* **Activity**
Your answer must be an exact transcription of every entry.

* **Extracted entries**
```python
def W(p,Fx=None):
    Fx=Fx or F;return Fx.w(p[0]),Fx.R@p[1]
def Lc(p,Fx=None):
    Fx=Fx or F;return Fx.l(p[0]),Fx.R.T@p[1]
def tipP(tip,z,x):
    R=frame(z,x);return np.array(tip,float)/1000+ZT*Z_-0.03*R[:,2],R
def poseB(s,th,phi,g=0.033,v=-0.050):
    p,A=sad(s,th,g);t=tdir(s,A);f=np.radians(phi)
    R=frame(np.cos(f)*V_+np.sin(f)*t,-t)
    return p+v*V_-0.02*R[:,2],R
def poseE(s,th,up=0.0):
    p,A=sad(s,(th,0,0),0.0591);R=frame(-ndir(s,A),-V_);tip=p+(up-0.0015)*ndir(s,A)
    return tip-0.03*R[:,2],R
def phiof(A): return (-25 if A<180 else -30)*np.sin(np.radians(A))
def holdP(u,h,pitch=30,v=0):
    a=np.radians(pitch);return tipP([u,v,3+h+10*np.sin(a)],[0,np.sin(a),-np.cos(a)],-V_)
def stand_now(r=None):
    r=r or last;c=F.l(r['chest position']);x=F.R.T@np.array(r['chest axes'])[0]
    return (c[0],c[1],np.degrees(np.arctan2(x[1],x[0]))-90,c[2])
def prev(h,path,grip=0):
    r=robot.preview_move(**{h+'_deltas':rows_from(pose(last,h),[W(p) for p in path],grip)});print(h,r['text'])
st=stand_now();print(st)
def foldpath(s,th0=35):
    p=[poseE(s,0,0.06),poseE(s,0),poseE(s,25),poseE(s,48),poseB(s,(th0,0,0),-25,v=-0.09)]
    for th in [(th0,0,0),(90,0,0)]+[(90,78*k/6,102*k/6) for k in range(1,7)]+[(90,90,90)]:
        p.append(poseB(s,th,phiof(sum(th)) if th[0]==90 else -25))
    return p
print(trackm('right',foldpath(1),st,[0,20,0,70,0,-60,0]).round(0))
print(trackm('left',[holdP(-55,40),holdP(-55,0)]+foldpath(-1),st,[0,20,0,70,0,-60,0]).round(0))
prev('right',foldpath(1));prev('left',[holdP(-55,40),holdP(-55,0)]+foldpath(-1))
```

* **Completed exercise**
```python
def W(p,Fx=None):
    Fx=Fx or F;return Fx.w(p[0]),Fx.R@p[1]
def Lc(p,Fx=None):
    Fx=Fx or F;return Fx.l(p[0]),Fx.R.T@p[1]
def tipP(tip,z,x):
    R=frame(z,x);return np.array(tip,float)/1000+ZT*Z_-0.03*R[:,2],R
def poseB(s,th,phi,g=0.033,v=-0.050):
    p,A=sad(s,th,g);t=tdir(s,A);f=np.radians(phi)
    R=frame(np.cos(f)*V_+np.sin(f)*t,-t)
    return p+v*V_-0.02*R[:,2],R
def poseE(s,th,up=0.0):
    p,A=sad(s,(th,0,0),0.0591);R=frame(-ndir(s,A),-V_);tip=p+(up-0.0015)*ndir(s,A)
    return tip-0.03*R[:,2],R
def phiof(A): return (-25 if A<180 else -30)*np.sin(np.radians(A))
def holdP(u,h,pitch=30,v=0):
    a=np.radians(pitch);return tipP([u,v,3+h+10*np.sin(a)],[0,np.sin(a),-np.cos(a)],-V_)
def stand_now(r=None):
    r=r or last;c=F.l(r['chest position']);x=F.R.T@np.array(r['chest axes'])[0]
    return (c[0],c[1],np.degrees(np.arctan2(x[1],x[0]))-90,c[2])
def prev(h,path,grip=0):
    r=robot.preview_move(**{h+'_deltas':rows_from(pose(last,h),[W(p) for p in path],grip)});print(h,r['text'])
st=stand_now();print(st)
def foldpath(s,th0=35):
    p=[poseE(s,0,0.06),poseE(s,0),poseE(s,25),poseE(s,48),poseB(s,(th0,0,0),-25,v=-0.09)]
    for th in [(th0,0,0),(90,0,0)]+[(90,78*k/6,102*k/6) for k in range(1,7)]+[(90,90,90)]:
        p.append(poseB(s,th,phiof(sum(th)) if th[0]==90 else -25))
    return p
print(trackm('right',foldpath(1),st,[0,20,0,70,0,-60,0]).round(0))
print(trackm('left',[holdP(-55,40),holdP(-55,0)]+foldpath(-1),st,[0,20,0,70,0,-60,0]).round(0))
prev('right',foldpath(1));prev('left',[holdP(-55,40),holdP(-55,0)]+foldpath(-1))
```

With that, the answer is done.